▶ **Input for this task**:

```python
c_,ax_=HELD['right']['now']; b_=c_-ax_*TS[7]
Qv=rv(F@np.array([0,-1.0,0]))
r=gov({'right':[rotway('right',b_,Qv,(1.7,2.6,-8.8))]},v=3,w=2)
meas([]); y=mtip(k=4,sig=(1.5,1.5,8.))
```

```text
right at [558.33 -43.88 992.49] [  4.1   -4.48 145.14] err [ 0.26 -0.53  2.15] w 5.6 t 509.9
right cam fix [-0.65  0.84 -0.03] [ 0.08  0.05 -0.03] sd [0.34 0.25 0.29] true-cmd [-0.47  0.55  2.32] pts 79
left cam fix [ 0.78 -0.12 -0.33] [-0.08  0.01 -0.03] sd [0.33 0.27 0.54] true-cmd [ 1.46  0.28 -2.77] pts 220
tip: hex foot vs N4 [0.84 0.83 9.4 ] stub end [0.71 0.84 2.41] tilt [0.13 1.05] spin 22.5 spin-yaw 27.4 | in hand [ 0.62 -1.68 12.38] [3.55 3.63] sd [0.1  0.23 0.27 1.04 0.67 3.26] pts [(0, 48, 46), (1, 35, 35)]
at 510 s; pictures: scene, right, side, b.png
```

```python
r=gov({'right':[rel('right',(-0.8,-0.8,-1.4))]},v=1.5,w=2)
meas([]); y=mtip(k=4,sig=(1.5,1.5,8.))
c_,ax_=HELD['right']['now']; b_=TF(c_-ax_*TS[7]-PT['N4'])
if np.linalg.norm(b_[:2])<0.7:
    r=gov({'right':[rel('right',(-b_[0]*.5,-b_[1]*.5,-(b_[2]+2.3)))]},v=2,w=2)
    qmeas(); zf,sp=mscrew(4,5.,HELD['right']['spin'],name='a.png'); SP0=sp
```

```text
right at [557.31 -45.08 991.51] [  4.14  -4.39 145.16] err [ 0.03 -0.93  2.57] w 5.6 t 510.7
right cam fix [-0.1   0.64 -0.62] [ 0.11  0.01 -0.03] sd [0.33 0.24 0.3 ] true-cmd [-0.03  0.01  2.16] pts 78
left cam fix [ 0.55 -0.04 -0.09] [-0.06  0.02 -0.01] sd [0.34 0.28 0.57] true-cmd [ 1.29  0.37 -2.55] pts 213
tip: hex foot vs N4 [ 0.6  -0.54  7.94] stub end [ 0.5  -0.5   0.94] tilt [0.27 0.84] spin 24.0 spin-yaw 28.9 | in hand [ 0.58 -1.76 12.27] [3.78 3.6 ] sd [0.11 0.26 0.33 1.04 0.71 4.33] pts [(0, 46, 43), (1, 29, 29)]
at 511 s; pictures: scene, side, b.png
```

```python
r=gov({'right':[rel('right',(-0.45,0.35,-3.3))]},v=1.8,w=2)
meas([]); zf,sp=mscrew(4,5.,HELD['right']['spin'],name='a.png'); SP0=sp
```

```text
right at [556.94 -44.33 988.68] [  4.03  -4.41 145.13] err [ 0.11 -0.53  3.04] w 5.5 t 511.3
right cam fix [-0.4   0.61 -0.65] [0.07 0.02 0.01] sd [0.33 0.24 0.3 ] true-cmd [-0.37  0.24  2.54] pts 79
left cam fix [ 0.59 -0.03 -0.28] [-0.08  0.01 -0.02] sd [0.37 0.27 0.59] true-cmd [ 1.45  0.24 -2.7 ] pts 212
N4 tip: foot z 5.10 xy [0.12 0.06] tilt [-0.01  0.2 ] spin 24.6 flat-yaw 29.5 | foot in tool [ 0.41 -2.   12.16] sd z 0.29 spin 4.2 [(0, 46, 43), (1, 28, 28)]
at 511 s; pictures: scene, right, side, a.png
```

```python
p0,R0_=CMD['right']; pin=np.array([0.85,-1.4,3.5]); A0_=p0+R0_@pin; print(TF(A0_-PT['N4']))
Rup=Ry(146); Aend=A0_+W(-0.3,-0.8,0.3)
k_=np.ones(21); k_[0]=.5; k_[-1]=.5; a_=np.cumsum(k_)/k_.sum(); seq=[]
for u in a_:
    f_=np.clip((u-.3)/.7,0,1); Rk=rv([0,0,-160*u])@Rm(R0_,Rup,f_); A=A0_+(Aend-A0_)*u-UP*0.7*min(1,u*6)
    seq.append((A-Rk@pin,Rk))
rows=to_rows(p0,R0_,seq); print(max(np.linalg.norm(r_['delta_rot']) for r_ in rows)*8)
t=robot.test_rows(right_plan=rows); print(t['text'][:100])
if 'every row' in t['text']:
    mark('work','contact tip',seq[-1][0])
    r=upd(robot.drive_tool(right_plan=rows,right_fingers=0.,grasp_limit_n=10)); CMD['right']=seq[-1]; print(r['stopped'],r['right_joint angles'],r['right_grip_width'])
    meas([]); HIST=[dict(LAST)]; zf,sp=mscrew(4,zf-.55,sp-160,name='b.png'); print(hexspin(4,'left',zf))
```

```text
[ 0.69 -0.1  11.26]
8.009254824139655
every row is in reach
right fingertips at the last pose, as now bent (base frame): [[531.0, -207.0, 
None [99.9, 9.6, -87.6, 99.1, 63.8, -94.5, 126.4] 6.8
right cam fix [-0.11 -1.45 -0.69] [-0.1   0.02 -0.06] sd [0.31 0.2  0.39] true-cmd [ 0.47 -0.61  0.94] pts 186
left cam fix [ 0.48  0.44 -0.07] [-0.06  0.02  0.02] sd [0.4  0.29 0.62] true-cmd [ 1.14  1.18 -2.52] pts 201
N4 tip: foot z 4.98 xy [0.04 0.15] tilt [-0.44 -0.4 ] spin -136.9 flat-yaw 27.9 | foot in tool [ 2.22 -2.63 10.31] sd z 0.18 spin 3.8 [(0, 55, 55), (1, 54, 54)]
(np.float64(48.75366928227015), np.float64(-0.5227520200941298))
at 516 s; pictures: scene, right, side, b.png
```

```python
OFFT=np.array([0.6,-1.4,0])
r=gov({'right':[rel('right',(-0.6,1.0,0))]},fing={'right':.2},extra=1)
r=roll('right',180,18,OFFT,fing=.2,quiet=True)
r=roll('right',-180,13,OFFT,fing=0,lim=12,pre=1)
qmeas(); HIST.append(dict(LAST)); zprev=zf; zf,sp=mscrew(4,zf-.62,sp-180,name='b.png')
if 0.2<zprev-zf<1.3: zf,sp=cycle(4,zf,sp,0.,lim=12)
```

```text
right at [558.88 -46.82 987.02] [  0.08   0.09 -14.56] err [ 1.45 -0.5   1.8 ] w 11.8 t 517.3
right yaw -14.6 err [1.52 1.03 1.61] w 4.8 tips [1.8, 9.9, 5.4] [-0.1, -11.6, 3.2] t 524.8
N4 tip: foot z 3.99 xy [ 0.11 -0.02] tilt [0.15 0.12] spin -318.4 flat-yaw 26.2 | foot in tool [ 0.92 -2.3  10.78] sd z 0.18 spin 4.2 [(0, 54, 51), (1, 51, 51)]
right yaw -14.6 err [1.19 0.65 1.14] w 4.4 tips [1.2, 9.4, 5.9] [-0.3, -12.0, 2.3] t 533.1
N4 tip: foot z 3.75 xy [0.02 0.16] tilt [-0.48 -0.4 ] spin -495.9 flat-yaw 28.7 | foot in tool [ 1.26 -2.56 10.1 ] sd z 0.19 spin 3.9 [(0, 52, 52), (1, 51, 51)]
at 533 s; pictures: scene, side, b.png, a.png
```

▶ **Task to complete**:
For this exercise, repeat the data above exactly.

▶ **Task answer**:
```python
c_,ax_=HELD['right']['now']; b_=c_-ax_*TS[7]
Qv=rv(F@np.array([0,-1.0,0]))
r=gov({'right':[rotway('right',b_,Qv,(1.7,2.6,-8.8))]},v=3,w=2)
meas([]); y=mtip(k=4,sig=(1.5,1.5,8.))
```

```text
right at [558.33 -43.88 992.49] [  4.1   -4.48 145.14] err [ 0.26 -0.53  2.15] w 5.6 t 509.9
right cam fix [-0.65  0.84 -0.03] [ 0.08  0.05 -0.03] sd [0.34 0.25 0.29] true-cmd [-0.47  0.55  2.32] pts 79
left cam fix [ 0.78 -0.12 -0.33] [-0.08  0.01 -0.03] sd [0.33 0.27 0.54] true-cmd [ 1.46  0.28 -2.77] pts 220
tip: hex foot vs N4 [0.84 0.83 9.4 ] stub end [0.71 0.84 2.41] tilt [0.13 1.05] spin 22.5 spin-yaw 27.4 | in hand [ 0.62 -1.68 12.38] [3.55 3.63] sd [0.1  0.23 0.27 1.04 0.67 3.26] pts [(0, 48, 46), (1, 35, 35)]
at 510 s; pictures: scene, right, side, b.png
```

```python
r=gov({'right':[rel('right',(-0.8,-0.8,-1.4))]},v=1.5,w=2)
meas([]); y=mtip(k=4,sig=(1.5,1.5,8.))
c_,ax_=HELD['right']['now']; b_=TF(c_-ax_*TS[7]-PT['N4'])
if np.linalg.norm(b_[:2])<0.7:
    r=gov({'right':[rel('right',(-b_[0]*.5,-b_[1]*.5,-(b_[2]+2.3)))]},v=2,w=2)
    qmeas(); zf,sp=mscrew(4,5.,HELD['right']['spin'],name='a.png'); SP0=sp
```

```text
right at [557.31 -45.08 991.51] [  4.14  -4.39 145.16] err [ 0.03 -0.93  2.57] w 5.6 t 510.7
right cam fix [-0.1   0.64 -0.62] [ 0.11  0.01 -0.03] sd [0.33 0.24 0.3 ] true-cmd [-0.03  0.01  2.16] pts 78
left cam fix [ 0.55 -0.04 -0.09] [-0.06  0.02 -0.01] sd [0.34 0.28 0.57] true-cmd [ 1.29  0.37 -2.55] pts 213
tip: hex foot vs N4 [ 0.6  -0.54  7.94] stub end [ 0.5  -0.5   0.94] tilt [0.27 0.84] spin 24.0 spin-yaw 28.9 | in hand [ 0.58 -1.76 12.27] [3.78 3.6 ] sd [0.11 0.26 0.33 1.04 0.71 4.33] pts [(0, 46, 43), (1, 29, 29)]
at 511 s; pictures: scene, side, b.png
```

```python
r=gov({'right':[rel('right',(-0.45,0.35,-3.3))]},v=1.8,w=2)
meas([]); zf,sp=mscrew(4,5.,HELD['right']['spin'],name='a.png'); SP0=sp
```

```text
right at [556.94 -44.33 988.68] [  4.03  -4.41 145.13] err [ 0.11 -0.53  3.04] w 5.5 t 511.3
right cam fix [-0.4   0.61 -0.65] [0.07 0.02 0.01] sd [0.33 0.24 0.3 ] true-cmd [-0.37  0.24  2.54] pts 79
left cam fix [ 0.59 -0.03 -0.28] [-0.08  0.01 -0.02] sd [0.37 0.27 0.59] true-cmd [ 1.45  0.24 -2.7 ] pts 212
N4 tip: foot z 5.10 xy [0.12 0.06] tilt [-0.01  0.2 ] spin 24.6 flat-yaw 29.5 | foot in tool [ 0.41 -2.   12.16] sd z 0.29 spin 4.2 [(0, 46, 43), (1, 28, 28)]
at 511 s; pictures: scene, right, side, a.png
```

```python
p0,R0_=CMD['right']; pin=np.array([0.85,-1.4,3.5]); A0_=p0+R0_@pin; print(TF(A0_-PT['N4']))
Rup=Ry(146); Aend=A0_+W(-0.3,-0.8,0.3)
k_=np.ones(21); k_[0]=.5; k_[-1]=.5; a_=np.cumsum(k_)/k_.sum(); seq=[]
for u in a_:
    f_=np.clip((u-.3)/.7,0,1); Rk=rv([0,0,-160*u])@Rm(R0_,Rup,f_); A=A0_+(Aend-A0_)*u-UP*0.7*min(1,u*6)
    seq.append((A-Rk@pin,Rk))
rows=to_rows(p0,R0_,seq); print(max(np.linalg.norm(r_['delta_rot']) for r_ in rows)*8)
t=robot.test_rows(right_plan=rows); print(t['text'][:100])
if 'every row' in t['text']:
    mark('work','contact tip',seq[-1][0])
    r=upd(robot.drive_tool(right_plan=rows,right_fingers=0.,grasp_limit_n=10)); CMD['right']=seq[-1]; print(r['stopped'],r['right_joint angles'],r['right_grip_width'])
    meas([]); HIST=[dict(LAST)]; zf,sp=mscrew(4,zf-.55,sp-160,name='b.png'); print(hexspin(4,'left',zf))
```

```text
[ 0.69 -0.1  11.26]
8.009254824139655
every row is in reach
right fingertips at the last pose, as now bent (base frame): [[531.0, -207.0, 
None [99.9, 9.6, -87.6, 99.1, 63.8, -94.5, 126.4] 6.8
right cam fix [-0.11 -1.45 -0.69] [-0.1   0.02 -0.06] sd [0.31 0.2  0.39] true-cmd [ 0.47 -0.61  0.94] pts 186
left cam fix [ 0.48  0.44 -0.07] [-0.06  0.02  0.02] sd [0.4  0.29 0.62] true-cmd [ 1.14  1.18 -2.52] pts 201
N4 tip: foot z 4.98 xy [0.04 0.15] tilt [-0.44 -0.4 ] spin -136.9 flat-yaw 27.9 | foot in tool [ 2.22 -2.63 10.31] sd z 0.18 spin 3.8 [(0, 55, 55), (1, 54, 54)]
(np.float64(48.75366928227015), np.float64(-0.5227520200941298))
at 516 s; pictures: scene, right, side, b.png
```

```python
OFFT=np.array([0.6,-1.4,0])
r=gov({'right':[rel('right',(-0.6,1.0,0))]},fing={'right':.2},extra=1)
r=roll('right',180,18,OFFT,fing=.2,quiet=True)
r=roll('right',-180,13,OFFT,fing=0,lim=12,pre=1)
qmeas(); HIST.append(dict(LAST)); zprev=zf; zf,sp=mscrew(4,zf-.62,sp-180,name='b.png')
if 0.2<zprev-zf<1.3: zf,sp=cycle(4,zf,sp,0.,lim=12)
```

```text
right at [558.88 -46.82 987.02] [  0.08   0.09 -14.56] err [ 1.45 -0.5   1.8 ] w 11.8 t 517.3
right yaw -14.6 err [1.52 1.03 1.61] w 4.8 tips [1.8, 9.9, 5.4] [-0.1, -11.6, 3.2] t 524.8
N4 tip: foot z 3.99 xy [ 0.11 -0.02] tilt [0.15 0.12] spin -318.4 flat-yaw 26.2 | foot in tool [ 0.92 -2.3  10.78] sd z 0.18 spin 4.2 [(0, 54, 51), (1, 51, 51)]
right yaw -14.6 err [1.19 0.65 1.14] w 4.4 tips [1.2, 9.4, 5.9] [-0.3, -12.0, 2.3] t 533.1
N4 tip: foot z 3.75 xy [0.02 0.16] tilt [-0.48 -0.4 ] spin -495.9 flat-yaw 28.7 | foot in tool [ 1.26 -2.56 10.1 ] sd z 0.19 spin 3.9 [(0, 52, 52), (1, 51, 51)]
at 533 s; pictures: scene, side, b.png, a.png
```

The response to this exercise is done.